Allah swt mendesain manusia untuk menjadi khalifah di muka bumi. Hal itu sempat menimbulkan pertanyaan dari kalangan malaikat, sebagaimana dinarasikan Al-Quran sebagai berikut.
Ingatlah ketika Tuhanmu berfirman kepada malaikat-malaikat, “Sesungguhnya Aku hendak menjadikan satu khalifah di bumi.” Mereka berkata, ”Apakah Engkau hendak menjadikan (khalifah) di bumi itu pihak yang akan membuat kerusakan padanya dan menumpahkan darah, padahal kami senantiasa bertasbih dengan memuji Engkau dan mensucikan Engkau?” Tuhan berfirman, “Sesungguhnya Aku mengetahui apa yang tidak kamu ketahui.” (QS 2:30).
Khalifah pada mulanya berarti pihak yang datang sesudah siapa yang tiba sebelumnya. Kekhalifahan mengandung unsur wewenang yang dianugerahkan Allah swt kepada makhluk-Nya di wilayah tempat ia bertugas. Kekhalifahan mengharuskan orang yang diserahi wewenang itu untuk melaksanakan tugas sesuai dengan petunjuk Allah swt.

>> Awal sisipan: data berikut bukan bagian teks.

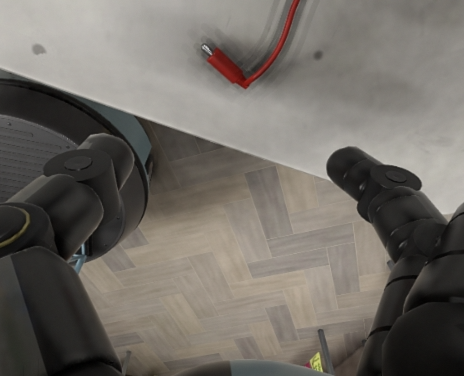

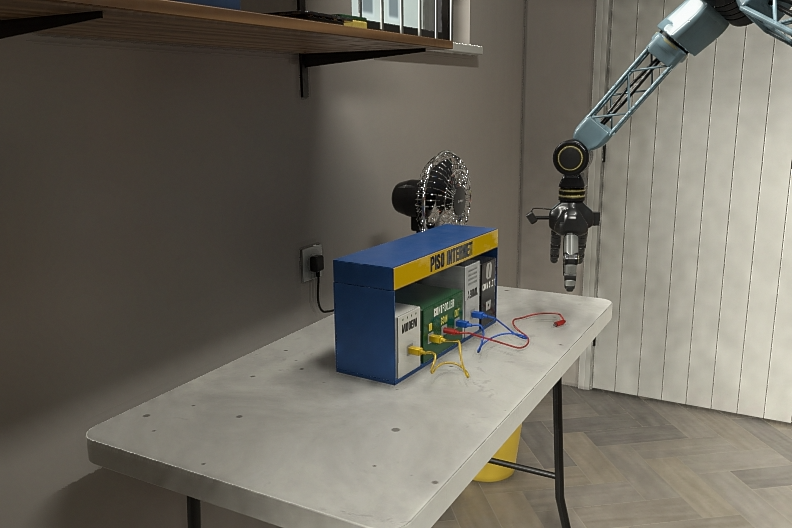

Allah swt menjadikan manusia di bumi antara lain untuk mengatur dan memakmurkan dunia:
Kepada kaum Tsamud (Kami utus) saudara mereka Shaleh. Dia berkata, “Wahai kaumku, sembahlah Allah. Sekali-kali tidak ada bagimu Tuhan yang berkuasa dan berhak disembah selain Dia. Dia telah menciptakan kamu pertama kali dari bumi (tanah) dan menjadikan kamu berpotensi memakmurkannya. Karena itu mohonlah ampunan-Nya, kemudian bertobatlah kepada-Nya. Sesungguhnya Tuhanku sangat dekat rahmat-Nya lagi Maha Memperkenankan doa hamba-Nya.” (QS 11:61)

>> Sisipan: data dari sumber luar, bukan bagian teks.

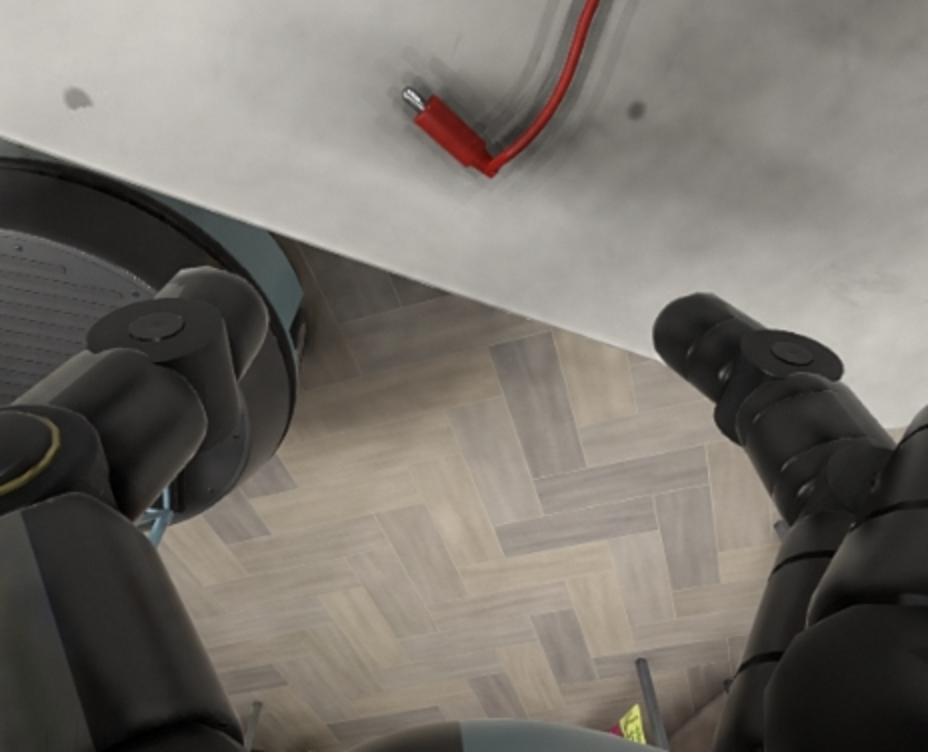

Khalifah identik dengan penguasa di muka bumi. Allah swt mengangkat Nabi Dawud sebagai khalifah dalam firman-Nya,
Wahai Dawud, sesungguhnya Kami telah menjadikan kamu khalifah (penguasa) di muka bumi, maka putuskanlah perkara di antara manusia dengan adil dan janganlah engkau mengikuti hawa nafsu, karena ia akan menyesatkan kamu dari jalan Allah. Sesungguhnya orang-orang yang sesat dari jalan Allah bagi mereka azab yang sangat keras, karena mereka melupakan Hari Perhitungan.(QS 38:26)

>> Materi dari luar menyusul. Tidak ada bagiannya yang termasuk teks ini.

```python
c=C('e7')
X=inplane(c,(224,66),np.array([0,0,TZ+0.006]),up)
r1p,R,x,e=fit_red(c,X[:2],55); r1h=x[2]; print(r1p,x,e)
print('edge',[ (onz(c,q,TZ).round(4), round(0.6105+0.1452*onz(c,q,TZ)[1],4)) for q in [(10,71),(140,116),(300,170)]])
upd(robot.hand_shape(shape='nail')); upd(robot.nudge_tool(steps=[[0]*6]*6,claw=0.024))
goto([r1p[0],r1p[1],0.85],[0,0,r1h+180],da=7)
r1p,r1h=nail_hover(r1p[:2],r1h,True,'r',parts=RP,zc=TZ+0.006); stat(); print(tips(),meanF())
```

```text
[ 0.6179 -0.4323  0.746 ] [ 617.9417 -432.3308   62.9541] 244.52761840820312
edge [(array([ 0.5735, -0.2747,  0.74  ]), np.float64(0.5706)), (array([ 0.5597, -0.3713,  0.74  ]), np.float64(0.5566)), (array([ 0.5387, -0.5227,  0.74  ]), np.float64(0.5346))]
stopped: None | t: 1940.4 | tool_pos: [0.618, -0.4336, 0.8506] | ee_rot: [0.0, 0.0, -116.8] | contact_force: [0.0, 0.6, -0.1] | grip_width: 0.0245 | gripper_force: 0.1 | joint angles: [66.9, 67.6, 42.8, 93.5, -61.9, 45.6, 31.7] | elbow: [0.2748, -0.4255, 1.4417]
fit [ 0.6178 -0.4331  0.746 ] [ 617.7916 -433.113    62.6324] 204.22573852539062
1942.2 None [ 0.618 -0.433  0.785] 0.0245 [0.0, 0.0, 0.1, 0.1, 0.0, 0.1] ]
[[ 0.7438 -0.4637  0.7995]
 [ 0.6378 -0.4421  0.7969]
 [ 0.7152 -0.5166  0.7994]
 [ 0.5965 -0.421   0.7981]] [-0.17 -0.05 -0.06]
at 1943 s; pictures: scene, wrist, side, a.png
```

Kepemimpinan adalah amanah dan anugerah Allah swt kepada hamba-hamba pilihan-Nya. Allah swt menguji Nabi Ibrahim dengan beberapa ujian. Setelah ia menyempurnakan ujian tersebut Allah swt menjadikannya pemimpin umat manusia. Allah swt berfirman dalam Al-Quran,
Ingatlah, ketika Ibrahim diuji Tuhannya dengan beberapa kalimat (perintah dan larangan), maka Ibrahim menunaikannya. Allah berfirman, “Sesungguhnya Aku hendak menjadikan kamu imam (pemimpin, teladan) bagi seluruh manusia.” Ibrahim berkata, “Saya mohon juga dari keturunanku.” Allah berfirman, “Janji-Ku ini tidak mengenai orang-orang zalim.” (QS 2:124)
Ujian Allah swt kepada Nabi Ibrahim as antara lain berupa perintah untuk menempatkan anak dan istrinya di lembah Mekah yang tiada tanaman, membangun Ka’bah, membersihkan Ka’bah dari kemusyrikan, mengorbankan anaknya, Ismail, dan menghadapi raja Namrudz dengan risiko dilemparkan ke dalam kobaran api (QS 14:37, 2:125, 37:102, 21:68).
Allah swt juga mengabulkan doa Nabi Ibrahim as. Di antara anak keturunan Nabi Ibrahim as ialah Nabi Musa dan Nabi Isa dari silsilah Nabi Ishaq, dan Nabi Muhammad saw dari silsilah Nabi Ismail as, sehingga beliau mendapat gelar Bapak para Nabi. Allah swt pun menjadikan Nabi Ibrahim kesayangan-Nya; Khalilullah, Sang Sahabat Tuhan (QS 4:125).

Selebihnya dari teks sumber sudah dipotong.